For which $c$ is $\pi^c$ know to be irrational?

Not only $\pi^2$, it is in general known that if $0<c\in\mathbb{Q}$ then $\pi^c$ is irrational. Let $c=\frac{p}{q}$ where $p,q$ are positive integers. If $\pi^{\frac{p}{q}}$ was rational then $\pi^p=(\pi^{\frac{p}{q}})^q$ would be rational as well. But this would imply that $\pi$ is a root of $x^p-\pi^p\in\mathbb{Q}[x]$ which would contradict that $\pi$ is trancendental.

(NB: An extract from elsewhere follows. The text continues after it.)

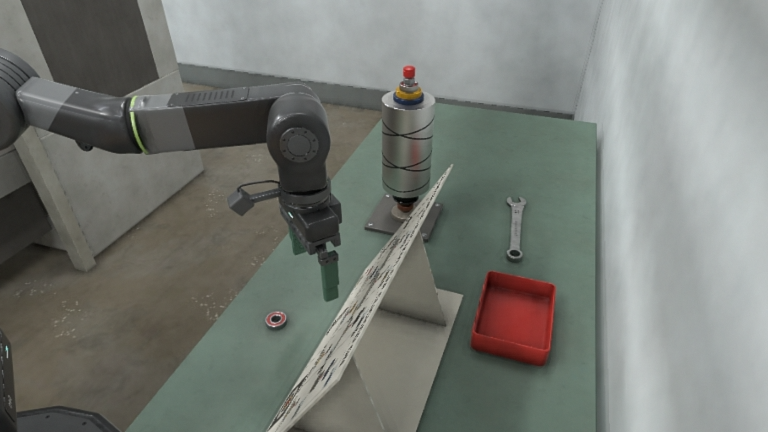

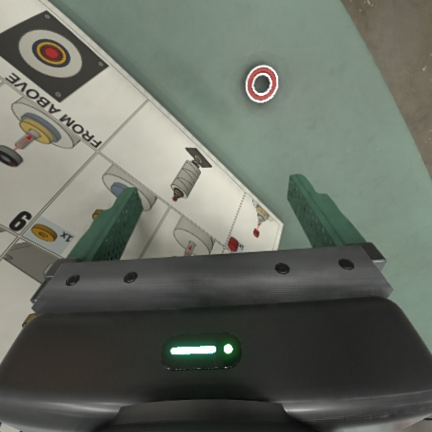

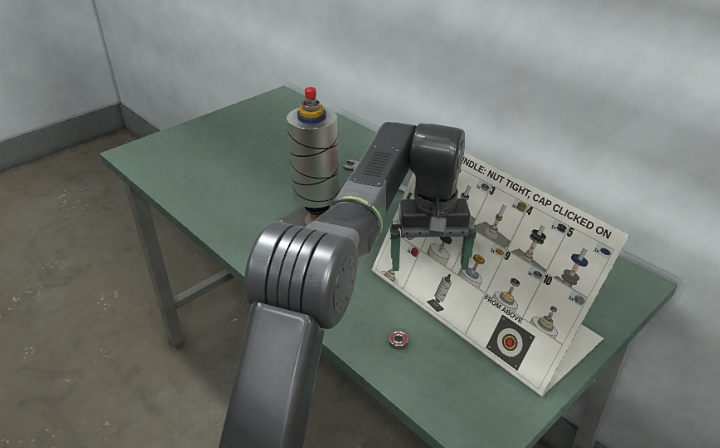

$\def\A{\mathbb A}$You can use the Lindemann-Weierstrass theorem to construct lots of such numbers:

If $α_j\in\A$ are distinct algebraic numbers, then the exponentials $e^{α_j}$ are linearly independent over $\A$.

Now chose $α_2=0$ and $a\neq0$ in such a way that $α_1=a\ln\pi$ is algebraic. Then 1 and $e^{α_1}=\pi^a$ are independent over $\A$, i.e. $\pi^a$ is transcendental and thus irrational.

Note: Dunno whether $\ln\pi$ is algebraic or not, at least that theorem does not contradict it because we know $\pi\in\A$: Assuming $\ln\pi\in\A$ would just yield 1and $\pi$ were independent over $\A$, hence no contradiction.